“I like cats,” Jack said. “I have two cats.” After a pause, he added, “I used to feed the strays at my old place.”
“You’re gonna get fleas.”
“Maybe.”
A long stretch of silence. Then, “You miss your cats?”
“Yeah.” Jack nodded. “I was only supposed to be gone two nights.” He slumped back against the pillow. “I haven’t seen them in weeks now.”
“They don’t know that,” said Carla softly.
“I hope not. I still miss them.”
“Yeah?” Carla tapped ash into the tray on the bedside table. “I’ve never had a cat.”
“They’re easier than dogs.”
“Yeah, but they shit in a box.” Her nose wrinkled.
“It doesn’t smell if you clean it.”
“How many people actually do that?”
“I do,” said Jack, halfway to offended. He was messy, but he wasn’t going to force Rainy to live in her own filth. “It’s not that hard.”
“Guess I’ve known a lot of irresponsible cat owners, then.”
Outside, an engine revved. Carla disregarded it. “Just the gardener,” she said. “He always drives a motorbike home. Loud as hell.” A pause. “Listen, I’m sorry for getting mad at you. It’s hard to talk about this sometimes. I fucked up a lot. I know I fucked up. And now I can’t get out of it because I’m caught in a goddamn time loop!” She stubbed the cigarette out, groaned, turned to Jack with teary eyes. “I finally figure out that nobody’s gonna save me but me, and look what happens!”
Jack rubbed the back of his neck. Carla’s words rang in the back of his mind.“Nobody gonna’s save me but me and look what happens!”Through the aching need to reach out and soothe her burned something else—a thought half-formed, pushing its way to the forefront of his mind.
Was Carla’s revelation somehow connected to the time loop? Jack had experienced no such epiphany—just a dogged determination to get through the days with minimal despair. But if Carla’s life was actively destroyed by the time loop, if she was prevented from taking any major steps… Could it be?
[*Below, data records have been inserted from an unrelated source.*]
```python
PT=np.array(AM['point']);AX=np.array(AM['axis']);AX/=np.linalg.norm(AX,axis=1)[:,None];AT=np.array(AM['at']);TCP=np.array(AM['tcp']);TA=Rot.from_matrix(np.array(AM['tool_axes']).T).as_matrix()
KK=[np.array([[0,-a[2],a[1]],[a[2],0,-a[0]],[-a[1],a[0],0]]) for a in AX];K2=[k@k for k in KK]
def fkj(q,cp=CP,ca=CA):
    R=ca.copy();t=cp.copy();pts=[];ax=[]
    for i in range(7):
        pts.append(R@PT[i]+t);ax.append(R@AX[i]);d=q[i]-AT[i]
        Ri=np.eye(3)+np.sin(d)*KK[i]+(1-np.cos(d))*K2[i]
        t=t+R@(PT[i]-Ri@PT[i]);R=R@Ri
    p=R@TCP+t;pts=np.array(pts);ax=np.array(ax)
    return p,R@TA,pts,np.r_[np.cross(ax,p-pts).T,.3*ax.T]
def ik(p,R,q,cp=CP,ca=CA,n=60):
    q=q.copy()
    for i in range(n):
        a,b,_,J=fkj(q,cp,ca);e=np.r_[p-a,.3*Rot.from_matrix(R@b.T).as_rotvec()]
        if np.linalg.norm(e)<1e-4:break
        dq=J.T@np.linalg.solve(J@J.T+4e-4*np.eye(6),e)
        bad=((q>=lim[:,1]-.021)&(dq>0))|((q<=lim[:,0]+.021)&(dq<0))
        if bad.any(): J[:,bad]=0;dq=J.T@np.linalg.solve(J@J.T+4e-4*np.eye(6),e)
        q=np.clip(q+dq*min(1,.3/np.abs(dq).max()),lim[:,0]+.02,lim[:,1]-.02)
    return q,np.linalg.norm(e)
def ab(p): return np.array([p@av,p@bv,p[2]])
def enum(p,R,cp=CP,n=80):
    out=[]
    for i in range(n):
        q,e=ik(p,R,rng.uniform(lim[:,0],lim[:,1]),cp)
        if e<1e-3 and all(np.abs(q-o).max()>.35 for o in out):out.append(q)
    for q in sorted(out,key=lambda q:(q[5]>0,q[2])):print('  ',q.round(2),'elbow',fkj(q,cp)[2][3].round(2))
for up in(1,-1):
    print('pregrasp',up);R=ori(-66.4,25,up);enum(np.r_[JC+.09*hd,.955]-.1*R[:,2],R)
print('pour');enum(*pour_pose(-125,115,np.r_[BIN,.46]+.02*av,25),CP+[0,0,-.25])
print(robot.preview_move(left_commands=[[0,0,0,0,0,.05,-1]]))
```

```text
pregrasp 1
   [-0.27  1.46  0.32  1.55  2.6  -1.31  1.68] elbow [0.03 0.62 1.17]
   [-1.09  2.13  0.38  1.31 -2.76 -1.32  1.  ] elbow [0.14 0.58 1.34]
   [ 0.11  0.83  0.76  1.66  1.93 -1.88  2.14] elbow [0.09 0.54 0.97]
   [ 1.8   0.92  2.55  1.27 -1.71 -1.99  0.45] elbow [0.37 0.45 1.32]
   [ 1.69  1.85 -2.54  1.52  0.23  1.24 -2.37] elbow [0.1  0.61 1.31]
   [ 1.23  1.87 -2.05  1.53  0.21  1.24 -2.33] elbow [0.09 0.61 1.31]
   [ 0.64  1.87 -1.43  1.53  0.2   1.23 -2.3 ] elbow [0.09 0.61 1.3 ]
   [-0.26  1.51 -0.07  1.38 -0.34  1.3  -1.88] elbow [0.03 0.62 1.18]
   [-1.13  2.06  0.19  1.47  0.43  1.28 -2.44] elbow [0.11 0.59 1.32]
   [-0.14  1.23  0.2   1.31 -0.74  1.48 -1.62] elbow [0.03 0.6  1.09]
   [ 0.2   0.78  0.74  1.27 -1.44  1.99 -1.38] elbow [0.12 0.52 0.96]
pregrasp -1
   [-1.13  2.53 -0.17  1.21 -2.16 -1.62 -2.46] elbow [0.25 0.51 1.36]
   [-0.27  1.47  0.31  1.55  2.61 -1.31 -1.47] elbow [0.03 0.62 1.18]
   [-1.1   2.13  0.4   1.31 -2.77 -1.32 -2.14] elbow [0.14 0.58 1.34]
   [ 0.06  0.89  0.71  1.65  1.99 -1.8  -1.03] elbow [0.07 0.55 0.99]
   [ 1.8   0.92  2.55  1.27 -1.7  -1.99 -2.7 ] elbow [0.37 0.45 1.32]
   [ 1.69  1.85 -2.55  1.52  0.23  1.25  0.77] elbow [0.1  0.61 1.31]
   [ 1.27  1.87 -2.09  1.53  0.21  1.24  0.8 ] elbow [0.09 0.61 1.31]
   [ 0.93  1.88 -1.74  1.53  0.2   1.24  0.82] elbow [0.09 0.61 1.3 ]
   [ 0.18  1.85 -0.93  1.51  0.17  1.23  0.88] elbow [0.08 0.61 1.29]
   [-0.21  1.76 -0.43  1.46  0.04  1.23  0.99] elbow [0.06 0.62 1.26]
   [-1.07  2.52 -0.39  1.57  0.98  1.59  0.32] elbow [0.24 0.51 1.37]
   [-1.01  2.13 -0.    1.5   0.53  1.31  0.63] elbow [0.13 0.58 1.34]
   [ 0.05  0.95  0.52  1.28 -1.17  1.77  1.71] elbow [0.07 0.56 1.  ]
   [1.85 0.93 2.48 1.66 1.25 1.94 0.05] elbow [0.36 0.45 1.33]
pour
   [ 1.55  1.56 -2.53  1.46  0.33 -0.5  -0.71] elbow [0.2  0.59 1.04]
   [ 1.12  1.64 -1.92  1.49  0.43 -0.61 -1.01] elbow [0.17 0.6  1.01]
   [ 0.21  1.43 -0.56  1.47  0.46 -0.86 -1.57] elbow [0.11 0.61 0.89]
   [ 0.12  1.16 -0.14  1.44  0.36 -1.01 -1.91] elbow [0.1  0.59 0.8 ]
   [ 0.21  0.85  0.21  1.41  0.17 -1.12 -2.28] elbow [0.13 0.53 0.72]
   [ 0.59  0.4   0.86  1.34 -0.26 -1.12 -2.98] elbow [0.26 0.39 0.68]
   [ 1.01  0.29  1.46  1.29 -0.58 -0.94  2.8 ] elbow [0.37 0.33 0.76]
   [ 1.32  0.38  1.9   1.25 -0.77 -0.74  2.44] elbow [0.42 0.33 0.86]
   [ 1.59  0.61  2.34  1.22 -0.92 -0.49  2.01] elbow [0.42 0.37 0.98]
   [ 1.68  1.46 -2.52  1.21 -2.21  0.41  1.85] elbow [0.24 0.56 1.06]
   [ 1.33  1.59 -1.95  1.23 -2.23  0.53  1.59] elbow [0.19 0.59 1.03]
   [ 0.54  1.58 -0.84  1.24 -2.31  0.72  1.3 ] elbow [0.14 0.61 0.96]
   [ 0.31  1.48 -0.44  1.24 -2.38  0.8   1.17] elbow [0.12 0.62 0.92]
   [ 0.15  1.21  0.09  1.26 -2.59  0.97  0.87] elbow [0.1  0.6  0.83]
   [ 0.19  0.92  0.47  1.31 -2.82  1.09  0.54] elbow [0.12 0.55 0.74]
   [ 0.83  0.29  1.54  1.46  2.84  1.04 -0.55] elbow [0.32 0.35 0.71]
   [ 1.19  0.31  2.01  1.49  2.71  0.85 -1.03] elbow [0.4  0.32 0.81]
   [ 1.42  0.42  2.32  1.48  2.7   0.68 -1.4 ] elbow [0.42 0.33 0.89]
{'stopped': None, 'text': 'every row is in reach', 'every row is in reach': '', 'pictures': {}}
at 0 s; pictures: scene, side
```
“Hey,” said Jack, scrubbing his hand over his forehead, anticipating that she might laugh at his next words, but determined to say them, anyway. “How do you feel about magic?”
“I’m telling you,”said Carla over the table the next afternoon. “There’s no way it’s me. I don’t control the universe, Jack! I can’t stop time! You gotta stop talking to that lady at the bookstore.”
“I didn’t say you were responsible,” Jack snapped, massaging his temples. “Just that I think the timing is weird.”
“I don’t think this has anything to do with me,” Carla fumed, sipping ginger ale and scowling. “Look, this stuff isn’t real.”
“How can you say that?” Jack demanded. “You just freaked out not even a week ago because you saw a car going too fast! How can you say that magic doesn’t exist when we keep living the same day over and over?”
“Well, it might not be magic,” Carla scoffed. “What if it’s, like, a rift in the space-time continuum or whatever?”
“Aren’t they the same thing?”
Her scowl sharpened. “One is science and one is fantasy.”
Jack groaned, buried his head in his hands. Right. Semantics. “Do we have enough information to rule anything out?”
“No,” Carla admitted after a moment’s contemplation. “But it’s not me. I didn’t do this.”
“I didn’t say that,” Jack said. “I just thought it could be related.”
“What, you think the universe hates me so much it would lock me and everyone else into this hell? Is that what you think?”
“No,” Jack sighed, staring down at the tabletop, mentally cataloguing the scratches there and wondering what caused them. Why would a man with unfathomable amounts of money keep a table in such shabby condition? “And it’s not hell, exactly. I met you, didn’t I?”